И обе заплакали, тихо и счастливо.

Нюраня крутилась около младенцев и засыпала вопросами бабку Миневу:

– Почему они такие красные?

– Вот на Божьем свету чуток побудут и посветлеют. До того ж все в темноте пребывали.

– А почему нахмуренные, на недовольных морщинистых старичков походят?

– Дык есть хотят.

– Им больно было рождаться?

– Не больней, чем их матери. Да и кто знает? Не спросишь.

Прасковья и Марфа шептались. Марфа на ушко расспрашивала сестричку, больно ли ей было, не терзал ли доктор шипцами, не резал ли? Прасковья успокаивала Марфу и все косилась на столик, где лежали сыночки.

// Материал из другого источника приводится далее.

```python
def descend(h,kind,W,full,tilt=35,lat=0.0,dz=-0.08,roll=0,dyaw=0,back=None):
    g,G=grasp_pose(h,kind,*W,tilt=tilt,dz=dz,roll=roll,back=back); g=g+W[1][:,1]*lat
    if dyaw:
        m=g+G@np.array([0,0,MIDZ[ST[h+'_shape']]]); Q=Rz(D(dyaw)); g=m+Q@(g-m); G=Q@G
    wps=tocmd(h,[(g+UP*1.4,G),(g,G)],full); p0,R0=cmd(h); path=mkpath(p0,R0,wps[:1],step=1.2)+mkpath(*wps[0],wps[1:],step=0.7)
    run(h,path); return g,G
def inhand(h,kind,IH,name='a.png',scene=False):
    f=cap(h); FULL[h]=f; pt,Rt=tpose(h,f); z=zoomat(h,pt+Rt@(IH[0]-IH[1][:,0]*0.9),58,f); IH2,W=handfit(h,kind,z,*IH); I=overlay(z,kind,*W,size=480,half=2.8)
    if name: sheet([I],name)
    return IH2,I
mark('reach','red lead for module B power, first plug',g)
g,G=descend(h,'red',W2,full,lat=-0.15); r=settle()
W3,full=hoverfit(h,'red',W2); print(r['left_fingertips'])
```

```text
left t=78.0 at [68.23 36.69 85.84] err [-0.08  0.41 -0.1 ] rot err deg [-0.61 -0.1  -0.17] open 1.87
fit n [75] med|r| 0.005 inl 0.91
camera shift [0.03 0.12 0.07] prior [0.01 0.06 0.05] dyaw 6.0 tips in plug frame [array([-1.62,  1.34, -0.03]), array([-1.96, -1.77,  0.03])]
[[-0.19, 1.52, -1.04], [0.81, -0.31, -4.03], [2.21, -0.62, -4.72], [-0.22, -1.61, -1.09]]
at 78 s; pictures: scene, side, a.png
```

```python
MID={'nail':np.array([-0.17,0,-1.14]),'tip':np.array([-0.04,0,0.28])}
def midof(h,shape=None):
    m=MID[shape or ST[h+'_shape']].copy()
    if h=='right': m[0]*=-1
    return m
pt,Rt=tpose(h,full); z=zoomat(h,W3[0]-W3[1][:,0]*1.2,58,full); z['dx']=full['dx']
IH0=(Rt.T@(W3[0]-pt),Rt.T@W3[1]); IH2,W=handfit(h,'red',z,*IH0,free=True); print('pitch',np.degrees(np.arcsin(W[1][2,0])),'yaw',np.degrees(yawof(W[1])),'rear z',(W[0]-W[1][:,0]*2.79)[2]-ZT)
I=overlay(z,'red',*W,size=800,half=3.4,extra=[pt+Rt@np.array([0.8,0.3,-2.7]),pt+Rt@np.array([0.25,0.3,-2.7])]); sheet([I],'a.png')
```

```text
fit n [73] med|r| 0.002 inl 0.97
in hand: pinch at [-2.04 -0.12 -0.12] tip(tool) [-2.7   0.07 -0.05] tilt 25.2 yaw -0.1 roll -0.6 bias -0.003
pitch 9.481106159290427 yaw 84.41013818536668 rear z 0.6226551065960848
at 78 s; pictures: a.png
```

Прасковье теперь казались нелепыми их опасения. Да многие недавние страхи и заботы вдруг отошли на задний план, стали неважными. С рождением детей Прасковья превратилась в другого человека, как волшебную реку переплыла – с берега спустилась пугливой молодицей, а вышла на другой берег матерью. Эту реку нельзя переплыть обратно, и то, что осталось за спиной, навеки скрылось за кручей. Нечто подобное было после замужества: из девок в бабы – однако по силе чувств несравнимое. Марфа же осталась в старой жизни, и сейчас ее расспросы досаждали Прасковье.

Она приподнялась на локте и спросила с волнением:

– Бабушка Минева, покормить их надо уже?

Нюраня в это же время интересовалась, почему в тазу тряпки кровавые и что за печенка в миске на полу.

– Иди, девка, у доктора своего выпытывай, – отослала ее Минева, – много будешь знать. – И обратилась к Прасковье: – Отчего ж не покормить? Расцедить грудь надо, чтобы тугосиси не было…

Нюраня знала, что тугосиси – это когда у коровы после первого отела плохо молоко из вымени течет.

– У женщин как у коров? – спросила Нюраня.

– Кому сказано – геть! – прикрикнула Минева.

Марфа и Прасковья тоже глазами просили ее удалиться.

– Ну и пожалуйста! – вскинула голову Нюраня, направляясь к двери. – А Василий Кузьмич знает, что вы кормить младенцев вздумали?

– Да что ж это? – всплеснула руками Минева. – Нам теперь без его позволения и сиську ребенку не дать?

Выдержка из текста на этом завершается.